Words for Welcoming Winter

Alison Morris - December 21, 2009

It looks like Boston is in for a White Christmas this year, given what Mother Nature dropped on us over the weekend. The photo at right shows how one of our apartment windows looked on Sunday morning, before a passing storm had finished blanketing our streets (and trees and cars and anything else left uncovered).

This, the season’s first BIG snowfall, brought to mind for me some of my favorite poems about snow and winter. I thought I’d kick off the week by sharing two of those here and close it, on Christmas Day, with a third.
In the meantime, the retail frenzy will continue, as Josie and Elizabeth meet the needs of customer after customer at The Flying Pig and we at Wellesley Booksmith do the same for our crowd — just as soon as they’ve finished shoveling out their driveways!

Today’s first poem comes from Moon, Have You Met My Mother? The Collected Poems of Karla Kuskin, illustrated by Sergio Ruzzier (HarperCollins/Laura Geringer Books, 2003), where it appears on page 165.

Summer is gone
and so are the roses.
Sidewalks are icy
and so are our noses.
Noses are rosy
and so are our cheeks
and will be for many long
wintery weeks.

This next poem appears in Winter Poems, selected by Barbara Rogasky and illustrated by Trina Schart Hyman (Scholastic, 1994). (Note that this poem offers some comfort to those of you are NOT fans of this particular season.)

I Heard a Bird Sing
by Oliver Herford

I heard a bird sing
In the dark of December
A magical thing
And sweet to remember:
"We are nearer to Spring
Than we were in September,"
I heard a bird sing
In the dark of December.

Anyone else have favorite words for winter?
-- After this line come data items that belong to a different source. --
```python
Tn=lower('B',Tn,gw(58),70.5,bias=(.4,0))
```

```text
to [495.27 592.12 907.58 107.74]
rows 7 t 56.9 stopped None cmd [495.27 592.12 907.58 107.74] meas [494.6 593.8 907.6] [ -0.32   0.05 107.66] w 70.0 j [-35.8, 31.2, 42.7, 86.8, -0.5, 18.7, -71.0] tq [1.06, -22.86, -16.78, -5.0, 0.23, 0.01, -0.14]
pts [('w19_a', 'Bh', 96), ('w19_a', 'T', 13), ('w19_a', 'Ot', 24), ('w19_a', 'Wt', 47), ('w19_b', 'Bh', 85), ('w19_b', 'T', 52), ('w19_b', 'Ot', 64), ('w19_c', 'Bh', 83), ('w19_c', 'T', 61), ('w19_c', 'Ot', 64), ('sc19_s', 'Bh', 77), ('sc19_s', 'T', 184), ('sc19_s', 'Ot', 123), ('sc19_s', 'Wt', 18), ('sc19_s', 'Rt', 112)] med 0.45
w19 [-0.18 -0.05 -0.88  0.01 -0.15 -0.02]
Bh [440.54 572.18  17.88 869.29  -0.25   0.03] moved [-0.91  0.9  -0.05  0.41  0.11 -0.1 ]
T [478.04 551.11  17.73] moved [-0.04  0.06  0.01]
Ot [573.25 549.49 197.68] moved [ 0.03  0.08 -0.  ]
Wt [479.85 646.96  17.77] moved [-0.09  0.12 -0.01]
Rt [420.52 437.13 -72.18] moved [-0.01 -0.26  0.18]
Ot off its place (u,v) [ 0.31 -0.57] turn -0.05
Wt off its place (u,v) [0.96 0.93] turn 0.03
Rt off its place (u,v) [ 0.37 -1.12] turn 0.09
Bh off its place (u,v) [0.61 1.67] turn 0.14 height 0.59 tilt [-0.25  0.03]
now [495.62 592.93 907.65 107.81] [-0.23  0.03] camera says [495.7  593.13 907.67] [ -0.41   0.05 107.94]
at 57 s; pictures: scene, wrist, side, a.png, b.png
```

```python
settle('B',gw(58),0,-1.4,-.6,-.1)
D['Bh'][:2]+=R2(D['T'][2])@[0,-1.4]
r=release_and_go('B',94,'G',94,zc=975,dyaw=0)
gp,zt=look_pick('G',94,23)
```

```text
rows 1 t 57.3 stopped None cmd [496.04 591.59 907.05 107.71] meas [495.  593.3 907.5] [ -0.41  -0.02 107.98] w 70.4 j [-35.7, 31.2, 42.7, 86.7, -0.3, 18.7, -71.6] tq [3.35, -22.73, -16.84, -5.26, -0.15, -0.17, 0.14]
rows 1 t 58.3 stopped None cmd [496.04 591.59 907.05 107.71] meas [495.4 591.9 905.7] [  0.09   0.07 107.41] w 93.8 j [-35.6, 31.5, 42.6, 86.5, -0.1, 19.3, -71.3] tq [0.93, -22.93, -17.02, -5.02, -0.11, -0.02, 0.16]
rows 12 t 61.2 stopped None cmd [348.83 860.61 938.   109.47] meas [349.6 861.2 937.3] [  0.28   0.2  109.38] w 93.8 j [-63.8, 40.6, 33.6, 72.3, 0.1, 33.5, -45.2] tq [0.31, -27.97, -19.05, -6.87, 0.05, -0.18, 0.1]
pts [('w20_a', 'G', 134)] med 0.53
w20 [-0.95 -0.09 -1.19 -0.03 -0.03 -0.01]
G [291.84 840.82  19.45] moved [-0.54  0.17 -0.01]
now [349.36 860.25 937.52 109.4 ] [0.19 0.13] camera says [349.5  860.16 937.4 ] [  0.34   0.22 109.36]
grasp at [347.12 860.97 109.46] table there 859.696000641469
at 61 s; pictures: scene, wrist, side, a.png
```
If so, please share them here.

4 thoughts on “Words for Welcoming Winter

  1. Heidi Dru Kortman

    Flakes drift down… those clouds have really BAD dandruff Flakes cling to boughs birds tussle at the feeder Flakes drift the roads and as the plow grinds by, I sit, warm indoors with cup of tea, and look at snow in the best possible place… A BOOK!

  2. Heidi Dru Kortman

    School children shout for joy. Snow falls. Cold winds slide through trees and cracked windowpanes. The falling snow blows. Sidewalks dampen black with melt. Hard earth oozes slick mud. Snow, unheeding, falls. Dry brown leaves bleach beige Living grass turns fairy-silver Persistent snow creeps down. Etched trees tarnish the pewter sky. Lamplight is warmest now, as Snow silently falls.